The deeper driver of this enforcement wave is the sophisticated use of cryptocurrency to obscure illicit proceeds. In Thailand, authorities arrested two suspects linked to a network that processed $122.5 million over a 10-month period. The operation utilized cross-chain token swaps to launder funds derived from romance scams, demonstrating how digital assets facilitate the obfuscation of criminal trails.
Woofun AI data shows that structurally, the operation mobilized law enforcement across 97 countries and territories, resulting in 5,811 arrests and the seizure of $293 million in illicit assets. Tomonobu Kaya, director of Interpol's Financial Crime and Anti-Corruption Centre, emphasized that social engineering scams "continue to pose a significant threat to our society," noting that isolated national efforts are insufficient. The campaign analyzed 152,808 cases, blocked 31,014 bank accounts, resolved 23,715 investigations, and identified 15,606 suspects. Authorities leveraged the Global Rapid Intervention of Payments to freeze transfers involving both fiat and virtual assets. In Palau, 22 individuals were deported for operating hotel-based scam centers that combined cryptocurrency with illegal gambling websites to target victims abroad.

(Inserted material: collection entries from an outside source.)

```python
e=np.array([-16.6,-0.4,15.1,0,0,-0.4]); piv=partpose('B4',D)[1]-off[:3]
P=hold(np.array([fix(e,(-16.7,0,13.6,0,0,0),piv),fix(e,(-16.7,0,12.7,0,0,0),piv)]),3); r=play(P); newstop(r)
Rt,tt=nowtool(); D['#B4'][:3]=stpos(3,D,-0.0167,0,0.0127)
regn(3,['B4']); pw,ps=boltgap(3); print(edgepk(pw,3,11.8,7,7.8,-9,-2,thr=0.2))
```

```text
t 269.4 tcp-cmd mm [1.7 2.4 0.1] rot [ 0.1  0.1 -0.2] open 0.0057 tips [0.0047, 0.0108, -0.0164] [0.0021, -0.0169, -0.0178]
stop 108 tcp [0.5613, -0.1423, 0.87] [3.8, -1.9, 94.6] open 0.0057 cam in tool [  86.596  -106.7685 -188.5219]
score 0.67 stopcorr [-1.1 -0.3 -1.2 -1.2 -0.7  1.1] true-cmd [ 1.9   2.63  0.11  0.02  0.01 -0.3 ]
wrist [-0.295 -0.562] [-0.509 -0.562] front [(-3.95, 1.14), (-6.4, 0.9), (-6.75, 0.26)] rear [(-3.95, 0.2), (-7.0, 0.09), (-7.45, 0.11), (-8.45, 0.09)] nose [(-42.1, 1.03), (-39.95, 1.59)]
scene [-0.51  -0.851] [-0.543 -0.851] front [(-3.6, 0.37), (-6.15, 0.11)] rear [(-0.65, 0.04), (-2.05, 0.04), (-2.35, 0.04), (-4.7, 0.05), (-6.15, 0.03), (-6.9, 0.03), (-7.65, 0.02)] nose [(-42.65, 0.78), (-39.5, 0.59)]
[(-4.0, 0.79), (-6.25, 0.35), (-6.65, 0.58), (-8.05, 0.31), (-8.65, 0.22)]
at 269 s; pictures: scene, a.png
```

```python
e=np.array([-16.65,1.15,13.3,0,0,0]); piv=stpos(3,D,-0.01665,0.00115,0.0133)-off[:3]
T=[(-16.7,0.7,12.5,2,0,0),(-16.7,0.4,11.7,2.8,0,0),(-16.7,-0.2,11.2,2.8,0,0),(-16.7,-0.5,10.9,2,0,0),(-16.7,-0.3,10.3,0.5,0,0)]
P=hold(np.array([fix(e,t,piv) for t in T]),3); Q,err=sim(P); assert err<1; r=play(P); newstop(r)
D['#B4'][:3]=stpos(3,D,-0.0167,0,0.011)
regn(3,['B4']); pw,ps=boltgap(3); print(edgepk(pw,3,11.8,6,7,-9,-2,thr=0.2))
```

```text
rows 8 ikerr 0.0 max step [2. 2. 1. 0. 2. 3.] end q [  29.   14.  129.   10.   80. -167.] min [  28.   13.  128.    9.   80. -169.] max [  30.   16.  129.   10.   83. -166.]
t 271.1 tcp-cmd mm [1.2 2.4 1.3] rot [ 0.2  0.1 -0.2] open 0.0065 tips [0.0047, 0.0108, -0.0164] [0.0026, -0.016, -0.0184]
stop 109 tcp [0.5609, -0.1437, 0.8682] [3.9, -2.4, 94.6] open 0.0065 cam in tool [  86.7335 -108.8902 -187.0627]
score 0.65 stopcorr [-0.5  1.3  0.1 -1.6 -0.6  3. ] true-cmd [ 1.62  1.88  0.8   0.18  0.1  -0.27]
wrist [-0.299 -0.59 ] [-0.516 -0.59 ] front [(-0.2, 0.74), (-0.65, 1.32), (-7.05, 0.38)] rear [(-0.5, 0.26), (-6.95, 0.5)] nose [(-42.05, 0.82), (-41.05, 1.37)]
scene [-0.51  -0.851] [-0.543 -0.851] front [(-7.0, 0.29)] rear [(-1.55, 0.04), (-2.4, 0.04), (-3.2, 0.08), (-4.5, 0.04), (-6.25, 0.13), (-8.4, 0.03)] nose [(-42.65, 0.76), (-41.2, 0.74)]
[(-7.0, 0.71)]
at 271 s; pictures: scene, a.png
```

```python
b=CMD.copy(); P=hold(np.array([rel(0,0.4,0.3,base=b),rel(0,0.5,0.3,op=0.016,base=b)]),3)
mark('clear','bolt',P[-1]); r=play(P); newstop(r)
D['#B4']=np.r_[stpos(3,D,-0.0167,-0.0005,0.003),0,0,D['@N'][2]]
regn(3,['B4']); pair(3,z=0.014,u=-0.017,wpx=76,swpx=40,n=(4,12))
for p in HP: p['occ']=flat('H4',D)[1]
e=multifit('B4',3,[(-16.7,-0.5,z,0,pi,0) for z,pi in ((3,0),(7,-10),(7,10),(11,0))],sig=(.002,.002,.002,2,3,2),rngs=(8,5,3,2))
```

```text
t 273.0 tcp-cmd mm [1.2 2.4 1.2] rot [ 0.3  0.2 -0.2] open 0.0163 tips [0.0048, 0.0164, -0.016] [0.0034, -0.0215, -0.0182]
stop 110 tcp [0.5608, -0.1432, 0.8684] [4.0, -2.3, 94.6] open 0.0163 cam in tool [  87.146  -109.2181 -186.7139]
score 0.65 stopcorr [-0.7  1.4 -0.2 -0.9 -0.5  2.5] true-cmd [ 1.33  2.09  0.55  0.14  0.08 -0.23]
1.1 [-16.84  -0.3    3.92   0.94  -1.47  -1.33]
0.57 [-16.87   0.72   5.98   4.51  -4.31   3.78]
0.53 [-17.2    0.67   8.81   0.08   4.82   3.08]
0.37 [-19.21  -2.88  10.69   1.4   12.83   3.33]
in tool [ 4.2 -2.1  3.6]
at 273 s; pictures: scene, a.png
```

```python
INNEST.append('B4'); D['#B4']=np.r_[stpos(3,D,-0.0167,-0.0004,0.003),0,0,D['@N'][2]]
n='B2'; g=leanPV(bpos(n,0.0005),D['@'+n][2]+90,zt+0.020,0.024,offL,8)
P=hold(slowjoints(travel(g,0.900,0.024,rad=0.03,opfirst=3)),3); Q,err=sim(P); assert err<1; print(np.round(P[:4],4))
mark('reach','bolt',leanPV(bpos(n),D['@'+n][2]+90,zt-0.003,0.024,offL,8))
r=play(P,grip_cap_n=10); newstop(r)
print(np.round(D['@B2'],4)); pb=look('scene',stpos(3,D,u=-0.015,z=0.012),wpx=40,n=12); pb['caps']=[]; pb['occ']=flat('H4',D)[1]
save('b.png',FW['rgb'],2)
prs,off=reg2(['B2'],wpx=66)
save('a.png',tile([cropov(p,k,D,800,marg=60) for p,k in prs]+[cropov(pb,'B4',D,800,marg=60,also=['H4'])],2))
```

A more critical variable is the persistent volume of victim complaints despite increased enforcement. In April, the US Federal Bureau of Investigation (FBI) reported 181,565 crypto-related scam complaints totaling over $11 billion in losses in 2025. These incidents, often categorized as pig-butchering scams, involve criminals building trust via social media or online dating platforms before redirecting victims to fraudulent investment schemes. This marks a continued escalation in the financial impact of digital romance fraud.